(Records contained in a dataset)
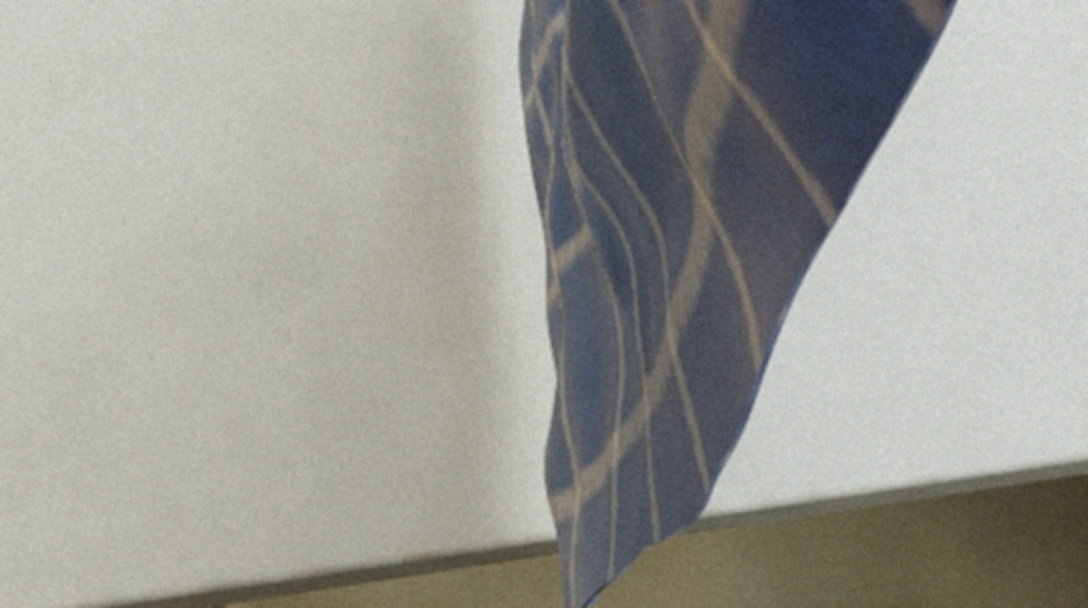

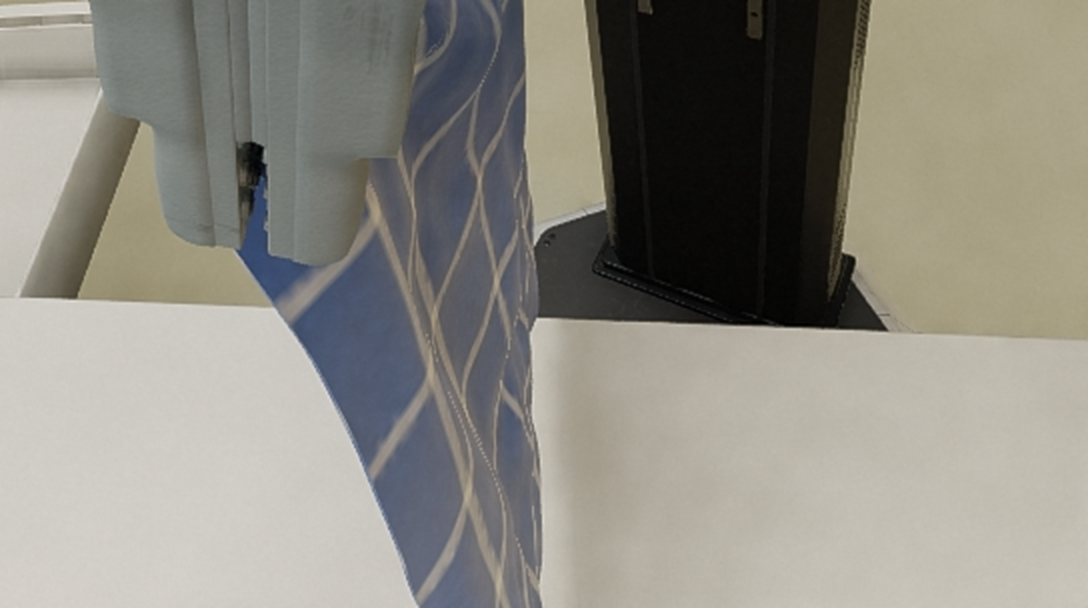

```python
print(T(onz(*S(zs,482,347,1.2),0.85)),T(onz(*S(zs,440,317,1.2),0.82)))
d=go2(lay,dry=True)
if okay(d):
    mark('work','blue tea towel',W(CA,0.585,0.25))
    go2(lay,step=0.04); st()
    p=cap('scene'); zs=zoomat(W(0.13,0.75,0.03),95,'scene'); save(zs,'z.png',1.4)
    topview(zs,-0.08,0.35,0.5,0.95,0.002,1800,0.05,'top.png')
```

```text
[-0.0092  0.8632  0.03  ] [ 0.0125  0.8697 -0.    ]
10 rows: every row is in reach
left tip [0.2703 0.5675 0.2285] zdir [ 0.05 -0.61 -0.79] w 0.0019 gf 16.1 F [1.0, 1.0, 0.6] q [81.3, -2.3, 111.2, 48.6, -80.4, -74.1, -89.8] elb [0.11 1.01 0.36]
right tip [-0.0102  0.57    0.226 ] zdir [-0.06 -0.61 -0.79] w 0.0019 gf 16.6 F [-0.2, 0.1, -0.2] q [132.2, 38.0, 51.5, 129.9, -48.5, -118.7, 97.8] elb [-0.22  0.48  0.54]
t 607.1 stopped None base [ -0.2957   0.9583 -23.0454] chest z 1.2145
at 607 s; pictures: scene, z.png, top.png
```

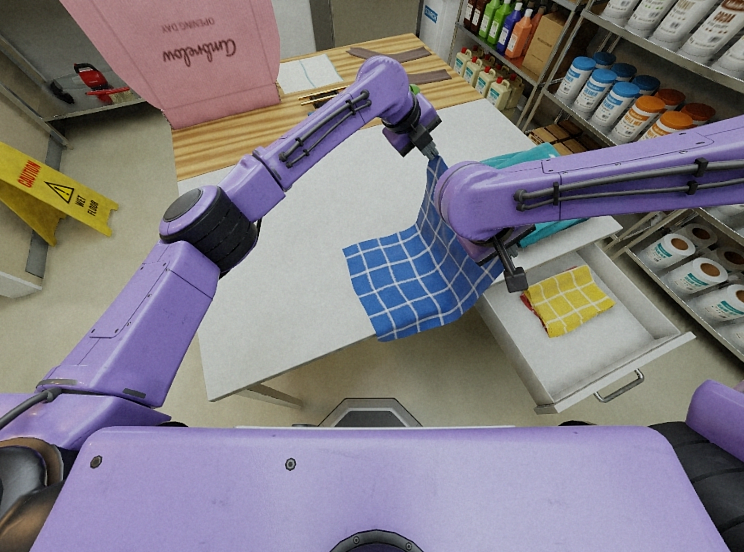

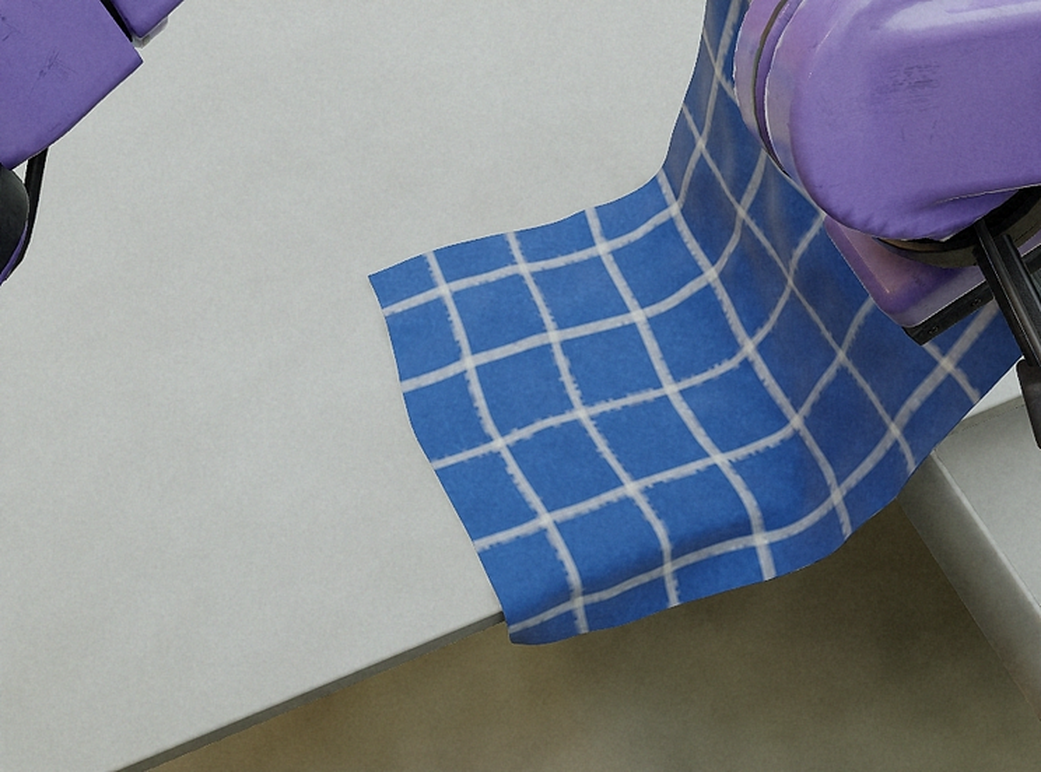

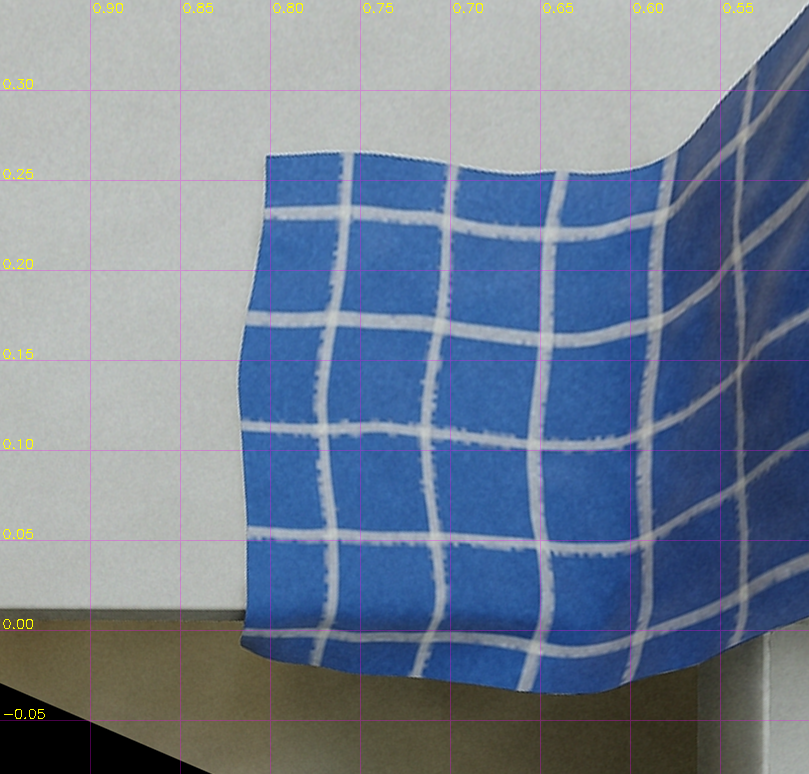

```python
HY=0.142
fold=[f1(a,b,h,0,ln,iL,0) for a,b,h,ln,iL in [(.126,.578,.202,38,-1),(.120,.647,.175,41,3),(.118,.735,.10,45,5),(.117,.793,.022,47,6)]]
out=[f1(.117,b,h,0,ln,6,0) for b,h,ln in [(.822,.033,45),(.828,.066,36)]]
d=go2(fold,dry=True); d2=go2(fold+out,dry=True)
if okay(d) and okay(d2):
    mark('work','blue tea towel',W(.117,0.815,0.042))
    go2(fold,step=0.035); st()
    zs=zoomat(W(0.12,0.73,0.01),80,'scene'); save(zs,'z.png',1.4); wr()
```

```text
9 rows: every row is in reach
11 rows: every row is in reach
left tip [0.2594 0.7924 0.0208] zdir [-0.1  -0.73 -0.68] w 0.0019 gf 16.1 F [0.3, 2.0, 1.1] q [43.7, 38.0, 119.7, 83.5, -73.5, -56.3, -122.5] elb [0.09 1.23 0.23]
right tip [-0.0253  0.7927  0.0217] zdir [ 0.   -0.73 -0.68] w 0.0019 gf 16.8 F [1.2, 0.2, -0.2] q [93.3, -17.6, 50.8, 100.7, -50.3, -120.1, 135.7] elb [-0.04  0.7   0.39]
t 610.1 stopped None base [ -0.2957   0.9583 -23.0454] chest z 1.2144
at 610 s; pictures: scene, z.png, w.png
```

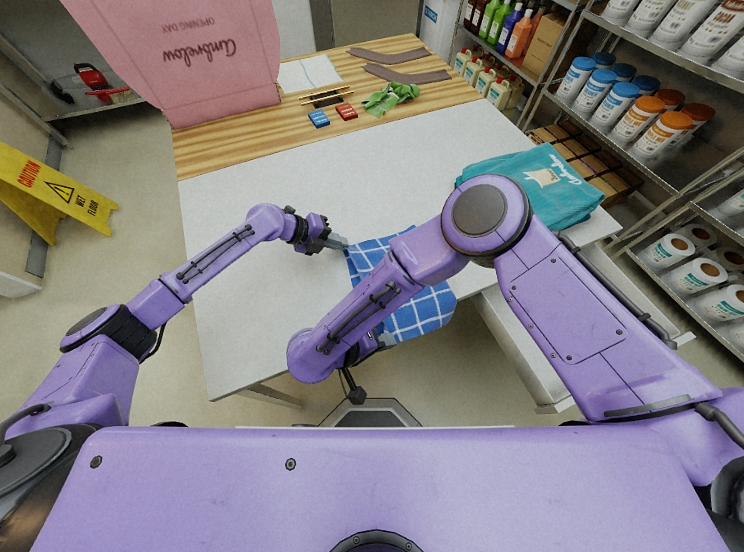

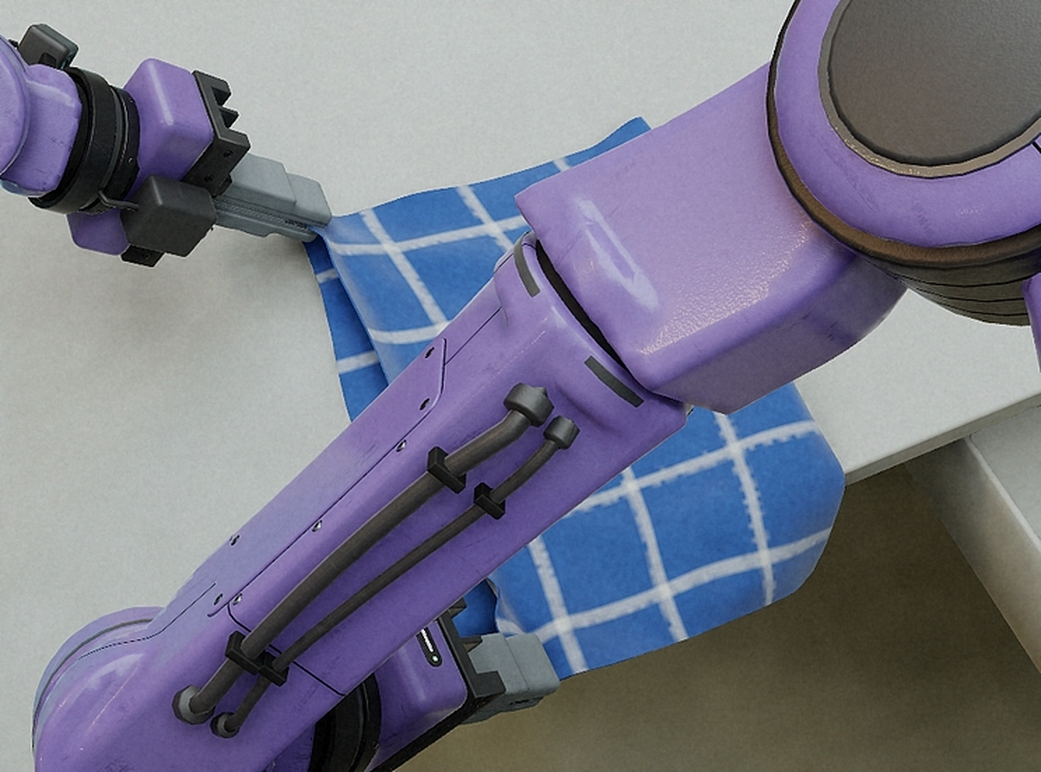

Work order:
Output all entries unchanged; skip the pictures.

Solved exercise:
```python
print(T(onz(*S(zs,482,347,1.2),0.85)),T(onz(*S(zs,440,317,1.2),0.82)))
d=go2(lay,dry=True)
if okay(d):
    mark('work','blue tea towel',W(CA,0.585,0.25))
    go2(lay,step=0.04); st()
    p=cap('scene'); zs=zoomat(W(0.13,0.75,0.03),95,'scene'); save(zs,'z.png',1.4)
    topview(zs,-0.08,0.35,0.5,0.95,0.002,1800,0.05,'top.png')
```

```text
[-0.0092  0.8632  0.03  ] [ 0.0125  0.8697 -0.    ]
10 rows: every row is in reach
left tip [0.2703 0.5675 0.2285] zdir [ 0.05 -0.61 -0.79] w 0.0019 gf 16.1 F [1.0, 1.0, 0.6] q [81.3, -2.3, 111.2, 48.6, -80.4, -74.1, -89.8] elb [0.11 1.01 0.36]
right tip [-0.0102  0.57    0.226 ] zdir [-0.06 -0.61 -0.79] w 0.0019 gf 16.6 F [-0.2, 0.1, -0.2] q [132.2, 38.0, 51.5, 129.9, -48.5, -118.7, 97.8] elb [-0.22  0.48  0.54]
t 607.1 stopped None base [ -0.2957   0.9583 -23.0454] chest z 1.2145
at 607 s; pictures: scene, z.png, top.png
```




```python
HY=0.142
fold=[f1(a,b,h,0,ln,iL,0) for a,b,h,ln,iL in [(.126,.578,.202,38,-1),(.120,.647,.175,41,3),(.118,.735,.10,45,5),(.117,.793,.022,47,6)]]
out=[f1(.117,b,h,0,ln,6,0) for b,h,ln in [(.822,.033,45),(.828,.066,36)]]
d=go2(fold,dry=True); d2=go2(fold+out,dry=True)
if okay(d) and okay(d2):
    mark('work','blue tea towel',W(.117,0.815,0.042))
    go2(fold,step=0.035); st()
    zs=zoomat(W(0.12,0.73,0.01),80,'scene'); save(zs,'z.png',1.4); wr()
```

```text
9 rows: every row is in reach
11 rows: every row is in reach
left tip [0.2594 0.7924 0.0208] zdir [-0.1  -0.73 -0.68] w 0.0019 gf 16.1 F [0.3, 2.0, 1.1] q [43.7, 38.0, 119.7, 83.5, -73.5, -56.3, -122.5] elb [0.09 1.23 0.23]
right tip [-0.0253  0.7927  0.0217] zdir [ 0.   -0.73 -0.68] w 0.0019 gf 16.8 F [1.2, 0.2, -0.2] q [93.3, -17.6, 50.8, 100.7, -50.3, -120.1, 135.7] elb [-0.04  0.7   0.39]
t 610.1 stopped None base [ -0.2957   0.9583 -23.0454] chest z 1.2144
at 610 s; pictures: scene, z.png, w.png
```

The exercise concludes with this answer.